Article publié dans Concours pluripro, avril 2024
 

Depuis plusieurs années, la souffrance psychique en lien avec le travail (SPLT) est devenue un enjeu majeur de santé publique. Dès 2003, dans le cadre de sa mission de surveillance épidémiologique des risques professionnels, Santé publique France, en collaboration avec l'inspection médicale du travail de la Direction générale du travail (DGT) et les observatoires régionaux de santé (ORS) des régions participantes, a mis en place un système de surveillance des maladies à caractère professionnel. Elle a dévoilé, le 5 mars dernier, les résultats de ses enquêtes menées entre 2013 et 2019, ainsi que l'évolution de la SPLT depuis 2007 dans son Bulletin épidémiologique hebdomadaire.

Au-delà des conséquences sur la qualité de vie et donc sur la santé des travailleurs, l'impact économique des maladies à caractère professionnel sur la société est très important. En 2016, la branche accidents du travail-maladies professionnelles (AT-MP) de l'Assurance maladie estimait que les coûts des affections psychiques liées au travail s'élevaient à 230 millions d'euros. Un chiffre qui ne refléterait que partiellement la réalité, estime Santé publique France. En effet, pour la première fois en 2021, "le rapport de la commission sur la sous-déclaration des accidents du travail et des maladies professionnelles estimait que le chiffrage des affections psychiques les plus sévères et non déclarées pourrait être situé entre 73 et 287 millions d'euros", rappelle son étude. Car bien que des mesures de prévention aient été déployées dans le milieu du travail, la souffrance psychique ne figure pas dans les tableaux de maladies professionnelles, et ne peut donc pas être reconnue en tant que telle.

Pourtant, depuis 2013, la SPLT est le premier groupe de maladies à caractère professionnel signalé chez les femmes, et le second chez les hommes, après les troubles musculosquelettiques. Cette souffrance comprend tous les troubles mentaux causés ou aggravés par le travail et ses conditions d'exécution, d'après l'expertise clinique du médecin du travail, qu'ils soient classifiés ou non dans les nosographies médicales.
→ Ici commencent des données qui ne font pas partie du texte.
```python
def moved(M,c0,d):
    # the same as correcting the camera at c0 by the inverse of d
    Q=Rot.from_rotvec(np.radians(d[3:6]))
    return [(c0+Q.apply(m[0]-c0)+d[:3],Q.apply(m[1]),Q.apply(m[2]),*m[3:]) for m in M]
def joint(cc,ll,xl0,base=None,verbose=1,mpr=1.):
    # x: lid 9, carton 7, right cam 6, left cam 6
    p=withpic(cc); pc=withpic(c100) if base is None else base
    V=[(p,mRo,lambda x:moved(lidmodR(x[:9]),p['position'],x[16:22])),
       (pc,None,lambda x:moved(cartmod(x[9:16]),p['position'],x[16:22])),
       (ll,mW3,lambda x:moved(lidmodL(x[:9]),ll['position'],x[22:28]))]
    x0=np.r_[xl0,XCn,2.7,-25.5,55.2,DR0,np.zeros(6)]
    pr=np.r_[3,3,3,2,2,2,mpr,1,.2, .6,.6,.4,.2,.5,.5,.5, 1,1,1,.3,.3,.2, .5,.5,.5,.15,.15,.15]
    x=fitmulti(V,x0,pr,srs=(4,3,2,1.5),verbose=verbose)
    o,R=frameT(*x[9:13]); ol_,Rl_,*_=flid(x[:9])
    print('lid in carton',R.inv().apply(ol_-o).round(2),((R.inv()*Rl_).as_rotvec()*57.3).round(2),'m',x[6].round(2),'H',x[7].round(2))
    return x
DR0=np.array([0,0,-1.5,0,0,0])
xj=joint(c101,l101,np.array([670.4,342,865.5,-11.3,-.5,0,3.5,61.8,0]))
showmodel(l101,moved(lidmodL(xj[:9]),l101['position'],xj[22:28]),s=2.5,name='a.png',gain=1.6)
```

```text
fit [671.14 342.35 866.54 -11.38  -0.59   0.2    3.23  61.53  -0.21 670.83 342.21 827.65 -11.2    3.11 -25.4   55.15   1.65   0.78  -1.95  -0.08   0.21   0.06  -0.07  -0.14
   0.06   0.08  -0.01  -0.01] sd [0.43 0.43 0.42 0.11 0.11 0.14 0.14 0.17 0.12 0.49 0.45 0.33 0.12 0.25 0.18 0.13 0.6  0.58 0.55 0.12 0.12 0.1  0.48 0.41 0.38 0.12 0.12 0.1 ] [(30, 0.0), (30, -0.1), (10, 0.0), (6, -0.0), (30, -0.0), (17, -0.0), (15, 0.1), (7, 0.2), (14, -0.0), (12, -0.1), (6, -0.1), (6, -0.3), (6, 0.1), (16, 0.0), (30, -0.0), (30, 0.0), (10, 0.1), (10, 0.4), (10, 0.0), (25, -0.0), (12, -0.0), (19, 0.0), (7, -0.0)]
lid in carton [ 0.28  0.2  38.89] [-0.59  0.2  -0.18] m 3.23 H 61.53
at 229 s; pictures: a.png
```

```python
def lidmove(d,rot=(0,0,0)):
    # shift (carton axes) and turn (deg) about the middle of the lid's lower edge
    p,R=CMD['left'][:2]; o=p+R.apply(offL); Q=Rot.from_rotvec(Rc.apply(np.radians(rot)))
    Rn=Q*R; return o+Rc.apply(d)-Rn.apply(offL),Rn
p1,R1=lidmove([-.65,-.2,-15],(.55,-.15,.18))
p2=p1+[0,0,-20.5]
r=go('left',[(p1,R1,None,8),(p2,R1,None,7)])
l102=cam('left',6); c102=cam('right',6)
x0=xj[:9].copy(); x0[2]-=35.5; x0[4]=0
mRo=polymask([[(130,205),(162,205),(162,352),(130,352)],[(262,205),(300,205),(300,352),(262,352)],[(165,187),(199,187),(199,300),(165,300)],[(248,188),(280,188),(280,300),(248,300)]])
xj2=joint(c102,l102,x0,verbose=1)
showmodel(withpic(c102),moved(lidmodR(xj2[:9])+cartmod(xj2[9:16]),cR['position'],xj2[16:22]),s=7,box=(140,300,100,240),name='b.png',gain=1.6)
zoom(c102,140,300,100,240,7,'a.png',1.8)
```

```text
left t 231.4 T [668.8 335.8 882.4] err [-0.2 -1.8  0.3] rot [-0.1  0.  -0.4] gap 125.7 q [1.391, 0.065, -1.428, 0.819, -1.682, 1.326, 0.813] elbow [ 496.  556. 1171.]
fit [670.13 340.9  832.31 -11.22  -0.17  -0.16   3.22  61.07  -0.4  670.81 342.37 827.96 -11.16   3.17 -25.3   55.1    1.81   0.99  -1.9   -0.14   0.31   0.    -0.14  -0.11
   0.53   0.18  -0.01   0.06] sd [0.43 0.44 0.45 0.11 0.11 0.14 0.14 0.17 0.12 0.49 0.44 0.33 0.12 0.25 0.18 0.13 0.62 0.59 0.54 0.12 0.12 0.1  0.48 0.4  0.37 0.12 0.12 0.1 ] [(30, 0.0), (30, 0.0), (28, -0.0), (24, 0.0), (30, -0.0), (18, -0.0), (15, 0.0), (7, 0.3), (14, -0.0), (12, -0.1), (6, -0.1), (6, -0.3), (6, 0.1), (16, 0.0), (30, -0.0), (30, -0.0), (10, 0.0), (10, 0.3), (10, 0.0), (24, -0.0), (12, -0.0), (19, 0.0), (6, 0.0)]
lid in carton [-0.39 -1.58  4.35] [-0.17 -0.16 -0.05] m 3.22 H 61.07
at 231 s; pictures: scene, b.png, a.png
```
SPLT : souffrance psychique en lien avec le travail ; n : effectifs bruts ; IC à 95 % : intervalle de confiance à 95 % ; SSPT : syndromes de stress post-traumatique.

 

Une "division sexuelle" du travail

Entre 2007 et 2019, la SPLT a quasiment doublé, avec une hausse notable à compter de 2016. Les femmes sont deux à trois fois plus concernées que les hommes chaque année : la prévalence de la SPLT et de troubles chez celles-ci a atteint 2,4 % en 2007 puis 6,2 % en 2018, avant de légèrement décroître en 2019 (5,9 %). Chez les hommes, cette prévalence s'est accrue entre 2007 et 2015 jusqu'à atteindre les 2 %, puis a légèrement diminué en 2016 (1,8 %) avant de repartir à la hausse et de se stabiliser à 2,6 % en 2018 et 2019. Rien que sur la période 2013-2019, la prévalence de la SPLT était plus de deux fois plus importante chez les femmes que chez les hommes (4,6 % contre 2,1 %). Un résultat chez les femmes qui est "couramment observé en épidémiologie psychiatrique au niveau européen et international", estiment les auteurs de l'étude.

L'enquête révèle également que les cadres, les professions intermédiaires et les employés ont plus de risque de survenue d'une SPLT que les ouvriers. Cependant, "les troubles psychiques pourraient être camouflés par des pathologies somatiques chez les salariés exerçant des tâches physiques, notamment les ouvriers". Chez les femmes, les secteurs du transport et de l'entreposage, de la construction et de l'industrie sont considérés comme les plus à risque de provoquer cette souffrance. L'étude met en avant la "division sexuelle du travail" avec, en règle générale, une prédominance d'hommes dans les emplois techniques, manuels ou d'encadrement, tandis que les femmes exercent plutôt des emplois dits tertiaires, avec des tâches administratives, comme le service à la clientèle ou la gestion des ressources humaines.